Regarding the enjoyment experienced during the practice of physical activity, the teenagers who presented higher values were the ones who were more involved in physical activities in their free time and in an organised way. However, it was oppositely related to cybervictimisation, showing greater importance in the model of victimisation corrected for age and the mark obtained in the subject of physical education, as is the case in the model of cyberaggression. In addition, these corrections were shown to be impactful, more so than the practice of physical activity in free time or in an organised way, on both cybervictimisation and cyberaggression.
Previous studies have analysed the enjoyment of physical activity and its relationship with bullying, especially when it is analysed whether this occurs in the physical activity itself [
27,
52], or in obese adolescents [
28,
53]. With respect to the latter, it was observed that obese adolescents victimised in traditional bullying enjoyed physical activity less, although there were no differences in cyberbullying [
28]. Therefore, those involved in the training of adolescents, such as physical education teachers, should be taught to encourage the enjoyment of physical activity [
29] as a possible protective factor not only for traditional bullying [
54] but also for its involvement in cyberbullying.
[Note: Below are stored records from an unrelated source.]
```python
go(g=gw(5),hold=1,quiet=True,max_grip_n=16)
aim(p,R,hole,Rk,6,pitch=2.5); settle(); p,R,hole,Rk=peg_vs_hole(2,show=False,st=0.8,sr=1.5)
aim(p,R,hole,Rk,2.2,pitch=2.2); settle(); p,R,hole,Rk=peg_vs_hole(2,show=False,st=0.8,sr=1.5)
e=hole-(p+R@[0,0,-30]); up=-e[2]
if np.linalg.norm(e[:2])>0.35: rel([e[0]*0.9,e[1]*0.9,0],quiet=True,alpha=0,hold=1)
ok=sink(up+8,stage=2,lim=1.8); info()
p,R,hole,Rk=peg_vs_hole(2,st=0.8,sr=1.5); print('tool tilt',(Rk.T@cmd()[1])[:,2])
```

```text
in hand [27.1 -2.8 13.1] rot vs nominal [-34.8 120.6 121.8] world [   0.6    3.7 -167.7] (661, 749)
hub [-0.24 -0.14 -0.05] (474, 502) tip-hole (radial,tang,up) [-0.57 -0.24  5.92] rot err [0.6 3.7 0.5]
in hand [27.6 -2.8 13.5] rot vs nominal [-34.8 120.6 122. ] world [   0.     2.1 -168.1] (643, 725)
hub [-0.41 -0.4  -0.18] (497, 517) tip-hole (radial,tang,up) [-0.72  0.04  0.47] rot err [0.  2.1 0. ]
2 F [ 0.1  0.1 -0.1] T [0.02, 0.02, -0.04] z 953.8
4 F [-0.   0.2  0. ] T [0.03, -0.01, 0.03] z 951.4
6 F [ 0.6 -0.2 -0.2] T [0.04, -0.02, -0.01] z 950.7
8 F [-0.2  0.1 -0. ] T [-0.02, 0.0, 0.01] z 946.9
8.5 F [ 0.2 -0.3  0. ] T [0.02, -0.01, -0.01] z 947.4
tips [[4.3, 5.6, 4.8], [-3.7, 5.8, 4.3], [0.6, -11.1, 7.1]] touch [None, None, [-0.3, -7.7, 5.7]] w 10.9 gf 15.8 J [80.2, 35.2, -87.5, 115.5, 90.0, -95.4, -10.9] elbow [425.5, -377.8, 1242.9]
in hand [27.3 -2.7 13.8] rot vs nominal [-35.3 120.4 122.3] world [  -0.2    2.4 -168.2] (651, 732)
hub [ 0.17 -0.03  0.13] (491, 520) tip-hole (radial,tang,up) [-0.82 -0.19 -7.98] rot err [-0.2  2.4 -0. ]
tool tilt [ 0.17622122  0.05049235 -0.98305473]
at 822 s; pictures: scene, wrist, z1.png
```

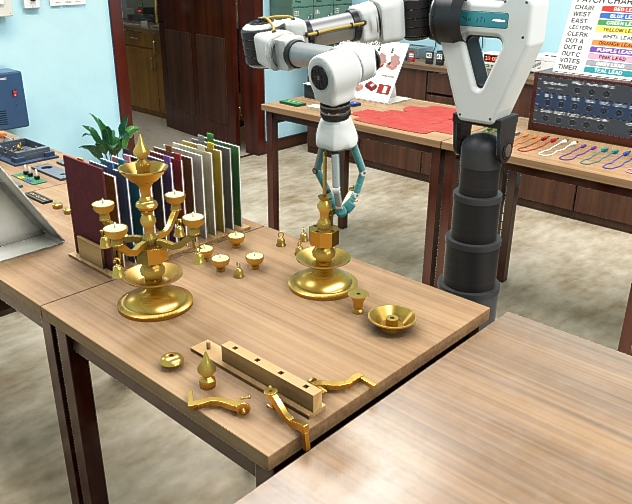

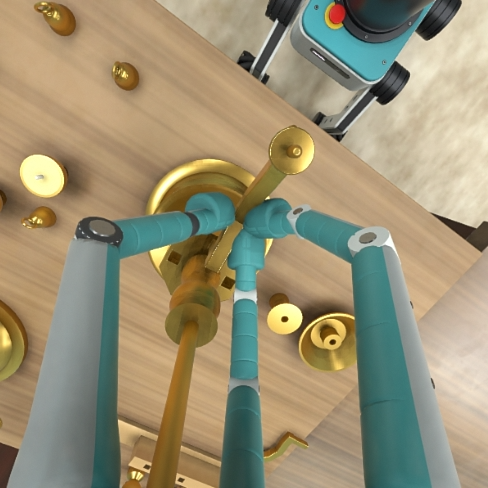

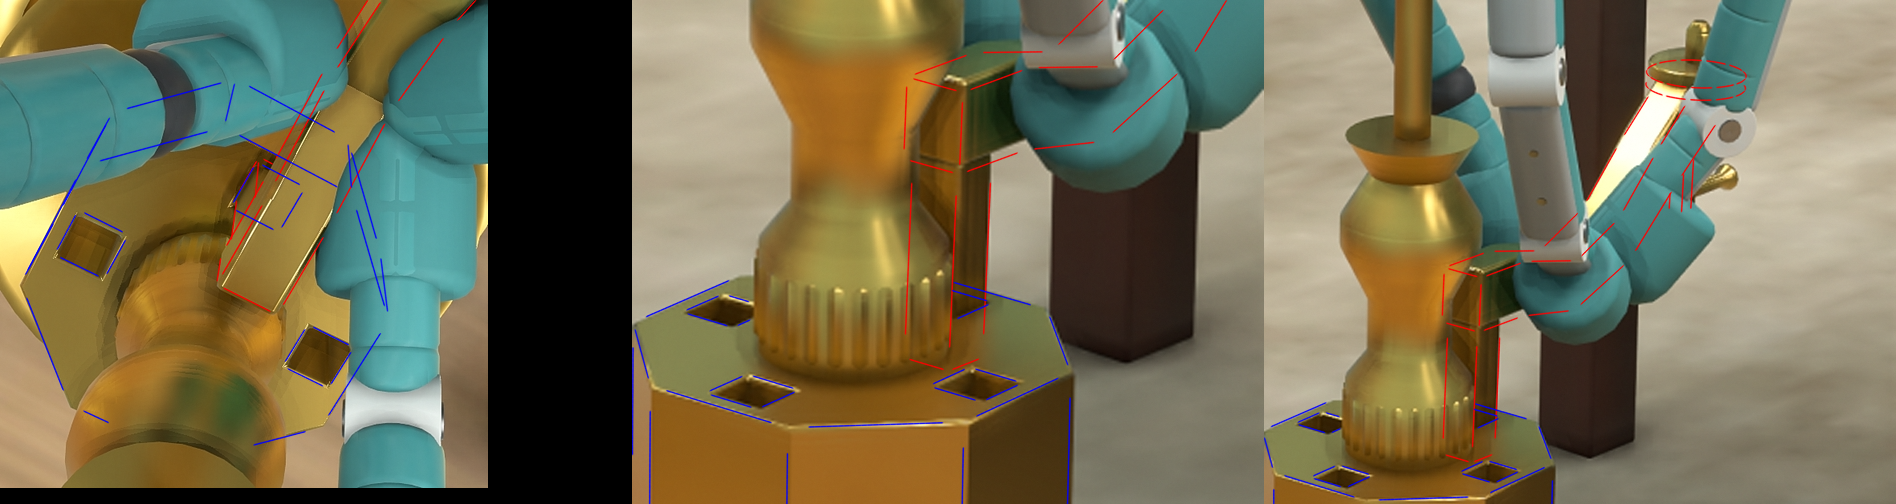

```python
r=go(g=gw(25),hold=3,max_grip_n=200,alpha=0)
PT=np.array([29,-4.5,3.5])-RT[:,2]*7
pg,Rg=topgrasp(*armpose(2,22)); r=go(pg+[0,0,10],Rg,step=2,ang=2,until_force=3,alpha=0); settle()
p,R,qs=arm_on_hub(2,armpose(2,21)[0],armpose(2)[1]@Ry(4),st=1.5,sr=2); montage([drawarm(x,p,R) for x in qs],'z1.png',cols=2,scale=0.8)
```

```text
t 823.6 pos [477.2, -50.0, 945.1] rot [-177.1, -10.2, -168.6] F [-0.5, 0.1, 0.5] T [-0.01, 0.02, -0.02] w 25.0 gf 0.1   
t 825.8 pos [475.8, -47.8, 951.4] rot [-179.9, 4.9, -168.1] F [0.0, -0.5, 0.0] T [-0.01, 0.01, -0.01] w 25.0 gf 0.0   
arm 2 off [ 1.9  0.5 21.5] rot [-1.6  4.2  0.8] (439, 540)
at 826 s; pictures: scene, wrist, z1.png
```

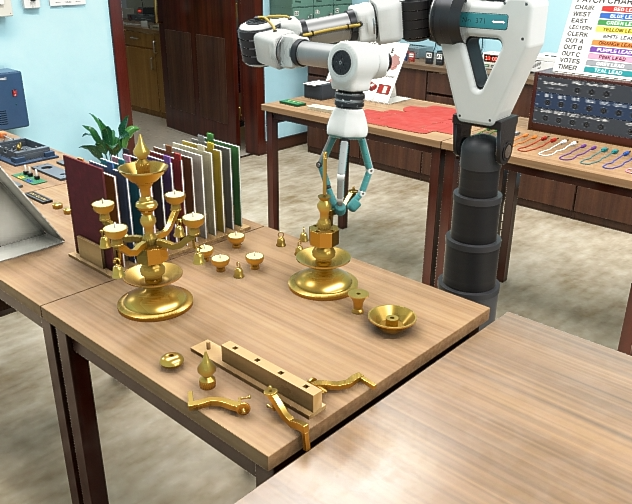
Concerning performance in the subject of physical education and cyberbullying, less involvement in cyberbullying was observed in both cybervictimisation and cyberaggression in those with higher marks. So far, there are no studies that have previously related these variables. Nevertheless, it is known that cybervictimisation [
21] and cyberaggression [
55] are related to lower overall academic performance. Furthermore, it has been observed that there is a relationship between academic performance in physical education with factors such as physical self-concept [
56], which is an element related to cyberbullying in both victims and bullies [
57]. This demonstrates that cyberbullying is a powerful component in lowering general self-image and self-confidence, so physical education and physical activity, as they promote the improvement of physical self-concept [
58], could become protective factors against cyberbullying in both victims and aggressors [
30].
Limitations
As possible limitations of the study, it can be considered that no details are known about the moments when adolescents suffer or carry out cyberbullying, nor the time dedicated to the use of technologies by those who practice physical activities or not.